Here is a simple program that overwrites an enum variable with another variant with associated data, and then needs a reference to that associated data afterward. (A more realistic example would have associated data that can't easily be copied.)
fn choose_u64() -> u64 { 1234 }
#[derive(Debug)]
enum E {
V1(),
V2(u64)
}
fn main() {
// Set up some enum-typed variable.
let mut e = E::V1();
// Switch it to contain variant 2, with an associated value, and get a
// reference to that value.
e = E::V2(choose_u64());
let E::V2(n) = &e else {
panic!("Shouldn't get here");
};
println!("I emplaced: {n}");
}
Is there any better idiom for this that doesn't require boilerplate to convince the compiler that you checked for something that can never happen (the else panic branch)? I know you can do the same with a match
expression, but that is even more boilerplate. I'm hoping for some construct like std::variant::emplace
from C++, which provides the caller with a reference to the value they just emplaced.

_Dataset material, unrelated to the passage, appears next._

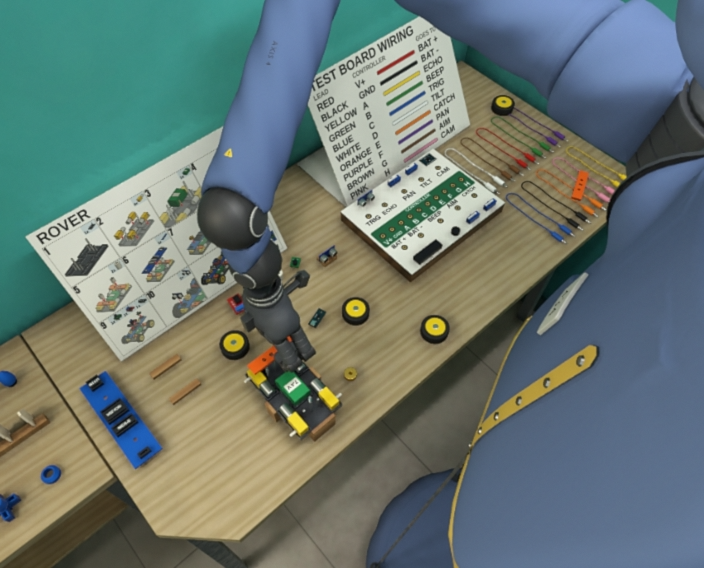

As a secondary question that informs how important the first is: is the compiler likely in practice to actually generate any code for the impossible branch in a release build, or is it purely a syntactic annoyance?
I'm hoping for some construct like std::variant::emplace from C++, which provides the caller with a reference to the value they just emplaced.

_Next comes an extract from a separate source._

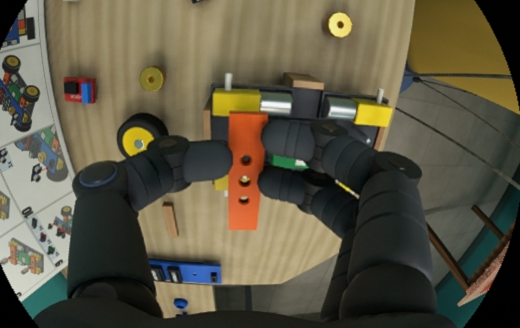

AFAIK there's no such thing:
V2(u64)
as a unit, therefore even with a helper there is no real way to handle this case any other way than as a two-step, at most you can use unsafe APIs for the second step (see below).You could set a primitive representation for your enum to make sure they have a stable memory representation and retrieve the value pointer directly, but that's a bit...

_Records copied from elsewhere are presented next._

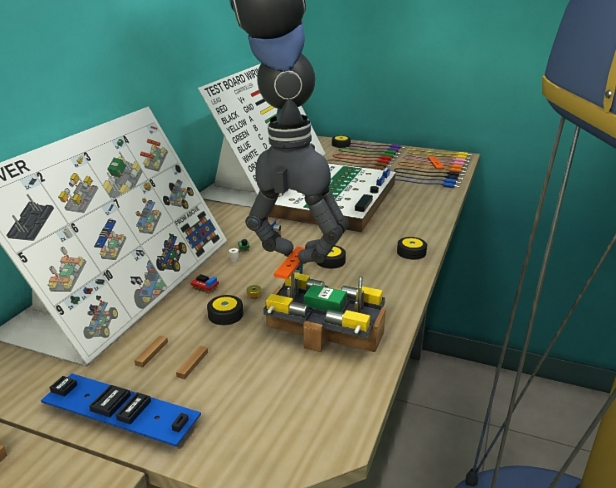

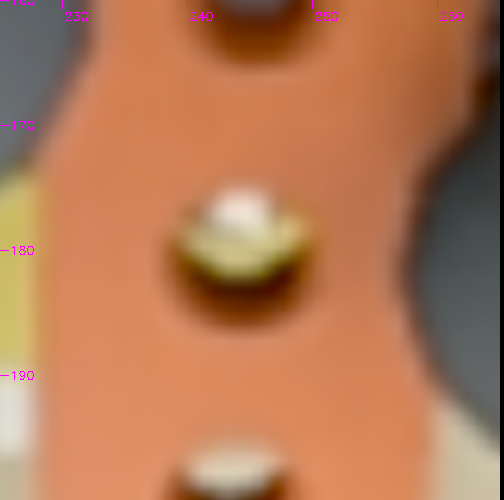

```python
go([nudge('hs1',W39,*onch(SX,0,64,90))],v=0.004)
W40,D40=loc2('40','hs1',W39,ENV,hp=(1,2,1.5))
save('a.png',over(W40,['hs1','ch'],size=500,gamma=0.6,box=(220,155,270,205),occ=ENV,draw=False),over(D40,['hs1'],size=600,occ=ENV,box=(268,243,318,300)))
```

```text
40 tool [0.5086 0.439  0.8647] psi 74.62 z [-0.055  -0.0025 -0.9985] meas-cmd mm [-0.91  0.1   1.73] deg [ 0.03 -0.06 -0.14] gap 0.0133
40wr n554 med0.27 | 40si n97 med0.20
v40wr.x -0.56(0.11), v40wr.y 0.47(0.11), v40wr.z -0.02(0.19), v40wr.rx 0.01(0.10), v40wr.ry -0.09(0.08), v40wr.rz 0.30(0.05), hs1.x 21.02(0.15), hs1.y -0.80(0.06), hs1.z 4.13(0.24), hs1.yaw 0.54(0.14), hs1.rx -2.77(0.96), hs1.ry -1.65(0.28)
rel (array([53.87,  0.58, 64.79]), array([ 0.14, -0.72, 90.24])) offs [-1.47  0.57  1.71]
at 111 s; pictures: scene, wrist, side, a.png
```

As a secondary question that informs how important the first is: is the compiler likely in practice to actually generate any code for the impossible branch in a release build, or is it purely a syntactic annoyance?
If you plug your snippet into godbolt you'll see that with -O
it doesn't even reference the panic entry point, so I'd say it's mostly the latter.
Also FWIW in this case you should probably use unreachable!
. It's effectively an alias for panic!
(and will indeed panic) but it provides better classification for automated tooling, and hinting to readers.